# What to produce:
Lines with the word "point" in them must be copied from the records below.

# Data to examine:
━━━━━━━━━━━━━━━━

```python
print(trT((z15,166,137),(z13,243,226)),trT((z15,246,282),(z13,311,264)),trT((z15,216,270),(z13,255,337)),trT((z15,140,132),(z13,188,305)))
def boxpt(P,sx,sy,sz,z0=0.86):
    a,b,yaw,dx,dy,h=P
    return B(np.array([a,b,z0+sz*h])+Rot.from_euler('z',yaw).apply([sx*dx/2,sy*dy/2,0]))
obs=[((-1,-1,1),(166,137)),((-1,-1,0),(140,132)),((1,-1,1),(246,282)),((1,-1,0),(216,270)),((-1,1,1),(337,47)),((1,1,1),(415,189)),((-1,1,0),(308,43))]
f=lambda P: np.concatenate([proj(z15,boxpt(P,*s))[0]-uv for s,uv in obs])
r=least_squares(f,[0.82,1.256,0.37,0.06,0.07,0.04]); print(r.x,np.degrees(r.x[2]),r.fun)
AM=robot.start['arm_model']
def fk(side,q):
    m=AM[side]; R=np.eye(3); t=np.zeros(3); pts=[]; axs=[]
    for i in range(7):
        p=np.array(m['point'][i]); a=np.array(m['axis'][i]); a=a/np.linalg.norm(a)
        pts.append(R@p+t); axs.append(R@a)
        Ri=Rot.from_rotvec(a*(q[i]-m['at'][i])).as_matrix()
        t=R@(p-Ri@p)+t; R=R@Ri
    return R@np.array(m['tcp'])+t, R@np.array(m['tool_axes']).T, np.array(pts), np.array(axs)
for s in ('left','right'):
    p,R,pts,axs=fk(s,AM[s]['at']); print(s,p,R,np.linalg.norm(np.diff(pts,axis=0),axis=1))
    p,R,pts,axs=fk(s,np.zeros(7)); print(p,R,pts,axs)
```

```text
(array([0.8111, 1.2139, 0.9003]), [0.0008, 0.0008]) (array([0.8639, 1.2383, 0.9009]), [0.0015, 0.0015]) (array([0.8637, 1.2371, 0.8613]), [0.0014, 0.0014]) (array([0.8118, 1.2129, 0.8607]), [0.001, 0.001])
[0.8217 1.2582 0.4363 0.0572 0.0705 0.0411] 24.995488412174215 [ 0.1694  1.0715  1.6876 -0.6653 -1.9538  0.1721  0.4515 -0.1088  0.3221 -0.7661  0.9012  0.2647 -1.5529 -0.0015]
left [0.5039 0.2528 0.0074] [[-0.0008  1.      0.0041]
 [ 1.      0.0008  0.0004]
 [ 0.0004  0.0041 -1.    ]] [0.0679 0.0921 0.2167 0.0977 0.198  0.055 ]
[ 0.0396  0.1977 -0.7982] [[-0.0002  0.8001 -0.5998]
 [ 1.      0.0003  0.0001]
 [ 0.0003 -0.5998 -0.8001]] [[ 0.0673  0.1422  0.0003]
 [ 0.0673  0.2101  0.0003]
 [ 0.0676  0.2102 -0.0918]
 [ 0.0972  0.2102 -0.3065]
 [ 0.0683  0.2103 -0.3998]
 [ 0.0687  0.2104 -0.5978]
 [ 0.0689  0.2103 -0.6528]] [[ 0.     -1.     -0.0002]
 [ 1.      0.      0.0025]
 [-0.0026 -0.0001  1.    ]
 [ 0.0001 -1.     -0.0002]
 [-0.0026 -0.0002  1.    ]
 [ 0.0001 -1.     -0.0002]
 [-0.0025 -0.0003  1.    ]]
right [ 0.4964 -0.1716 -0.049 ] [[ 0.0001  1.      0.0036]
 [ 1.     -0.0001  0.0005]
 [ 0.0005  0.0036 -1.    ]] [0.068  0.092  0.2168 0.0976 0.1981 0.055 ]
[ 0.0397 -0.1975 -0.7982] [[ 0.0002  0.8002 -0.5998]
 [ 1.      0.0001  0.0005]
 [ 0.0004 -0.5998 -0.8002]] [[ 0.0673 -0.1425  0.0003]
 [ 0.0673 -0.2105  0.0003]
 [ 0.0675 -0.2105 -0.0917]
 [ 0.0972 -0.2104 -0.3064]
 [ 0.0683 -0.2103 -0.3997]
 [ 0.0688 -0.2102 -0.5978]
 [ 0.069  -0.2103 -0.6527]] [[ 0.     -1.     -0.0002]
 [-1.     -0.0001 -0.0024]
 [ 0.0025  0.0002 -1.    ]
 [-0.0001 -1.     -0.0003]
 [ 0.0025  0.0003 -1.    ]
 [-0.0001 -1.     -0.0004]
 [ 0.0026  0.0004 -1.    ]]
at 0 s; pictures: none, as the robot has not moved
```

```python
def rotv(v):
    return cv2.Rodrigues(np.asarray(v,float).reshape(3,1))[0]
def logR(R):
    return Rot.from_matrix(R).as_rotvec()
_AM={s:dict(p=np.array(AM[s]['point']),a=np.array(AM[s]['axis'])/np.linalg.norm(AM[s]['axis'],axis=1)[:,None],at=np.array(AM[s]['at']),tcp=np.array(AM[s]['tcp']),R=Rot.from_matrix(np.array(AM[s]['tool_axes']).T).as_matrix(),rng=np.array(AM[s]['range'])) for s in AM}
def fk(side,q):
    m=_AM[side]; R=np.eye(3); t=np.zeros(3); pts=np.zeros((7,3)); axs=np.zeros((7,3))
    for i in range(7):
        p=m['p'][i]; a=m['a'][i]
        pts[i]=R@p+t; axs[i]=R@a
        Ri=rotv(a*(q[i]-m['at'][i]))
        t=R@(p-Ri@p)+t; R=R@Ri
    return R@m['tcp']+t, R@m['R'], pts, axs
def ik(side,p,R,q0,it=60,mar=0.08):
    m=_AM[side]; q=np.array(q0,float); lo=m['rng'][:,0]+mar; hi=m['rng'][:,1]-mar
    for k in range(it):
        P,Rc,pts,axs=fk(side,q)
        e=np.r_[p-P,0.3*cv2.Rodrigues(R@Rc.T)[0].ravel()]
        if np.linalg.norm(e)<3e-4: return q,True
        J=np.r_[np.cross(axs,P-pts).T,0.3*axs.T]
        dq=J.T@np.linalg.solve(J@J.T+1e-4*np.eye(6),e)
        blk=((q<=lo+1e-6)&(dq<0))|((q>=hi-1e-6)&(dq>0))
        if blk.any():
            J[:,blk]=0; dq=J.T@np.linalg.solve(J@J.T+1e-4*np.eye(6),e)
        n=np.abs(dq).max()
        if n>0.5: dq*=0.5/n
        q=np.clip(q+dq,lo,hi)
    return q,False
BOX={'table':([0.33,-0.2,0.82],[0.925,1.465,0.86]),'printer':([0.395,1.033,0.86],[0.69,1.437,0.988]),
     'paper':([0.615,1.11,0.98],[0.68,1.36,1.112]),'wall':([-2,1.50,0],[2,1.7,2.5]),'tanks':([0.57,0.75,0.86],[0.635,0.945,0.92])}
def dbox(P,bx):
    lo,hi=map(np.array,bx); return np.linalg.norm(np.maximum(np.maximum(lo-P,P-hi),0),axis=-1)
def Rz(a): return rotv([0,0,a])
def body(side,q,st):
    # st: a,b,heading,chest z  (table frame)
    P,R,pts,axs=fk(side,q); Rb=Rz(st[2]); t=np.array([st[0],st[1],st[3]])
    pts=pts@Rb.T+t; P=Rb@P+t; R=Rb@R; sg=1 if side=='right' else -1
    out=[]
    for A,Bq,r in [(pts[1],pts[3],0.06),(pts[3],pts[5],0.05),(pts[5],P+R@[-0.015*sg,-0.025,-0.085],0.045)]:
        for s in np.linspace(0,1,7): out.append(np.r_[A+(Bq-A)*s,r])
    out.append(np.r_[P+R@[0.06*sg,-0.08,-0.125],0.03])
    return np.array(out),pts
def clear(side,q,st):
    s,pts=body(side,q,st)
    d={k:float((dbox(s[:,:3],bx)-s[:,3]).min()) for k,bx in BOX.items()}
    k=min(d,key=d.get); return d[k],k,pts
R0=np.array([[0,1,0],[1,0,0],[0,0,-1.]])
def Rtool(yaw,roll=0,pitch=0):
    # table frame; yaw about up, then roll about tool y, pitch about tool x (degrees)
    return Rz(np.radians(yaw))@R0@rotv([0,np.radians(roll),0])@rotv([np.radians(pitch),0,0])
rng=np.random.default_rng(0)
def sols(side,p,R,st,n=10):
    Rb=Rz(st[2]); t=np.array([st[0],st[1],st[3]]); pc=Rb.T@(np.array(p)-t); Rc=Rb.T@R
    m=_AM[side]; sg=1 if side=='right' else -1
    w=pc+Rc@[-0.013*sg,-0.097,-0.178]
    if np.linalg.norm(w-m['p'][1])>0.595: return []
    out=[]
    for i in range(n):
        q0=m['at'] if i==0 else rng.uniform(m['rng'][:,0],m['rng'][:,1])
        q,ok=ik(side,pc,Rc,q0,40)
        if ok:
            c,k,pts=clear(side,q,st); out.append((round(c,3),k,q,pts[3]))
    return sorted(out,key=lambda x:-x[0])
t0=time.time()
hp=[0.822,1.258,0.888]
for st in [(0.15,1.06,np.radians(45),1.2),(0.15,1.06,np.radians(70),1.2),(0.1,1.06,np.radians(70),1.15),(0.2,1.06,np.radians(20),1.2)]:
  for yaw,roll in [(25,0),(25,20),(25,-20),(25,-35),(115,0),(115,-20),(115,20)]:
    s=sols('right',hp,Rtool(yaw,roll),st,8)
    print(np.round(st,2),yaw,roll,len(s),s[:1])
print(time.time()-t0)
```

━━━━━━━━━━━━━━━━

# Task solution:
        p=np.array(m['point'][i]); a=np.array(m['axis'][i]); a=a/np.linalg.norm(a)
_AM={s:dict(p=np.array(AM[s]['point']),a=np.array(AM[s]['axis'])/np.linalg.norm(AM[s]['axis'],axis=1)[:,None],at=np.array(AM[s]['at']),tcp=np.array(AM[s]['tcp']),R=Rot.from_matrix(np.array(AM[s]['tool_axes']).T).as_matrix(),rng=np.array(AM[s]['range'])) for s in AM}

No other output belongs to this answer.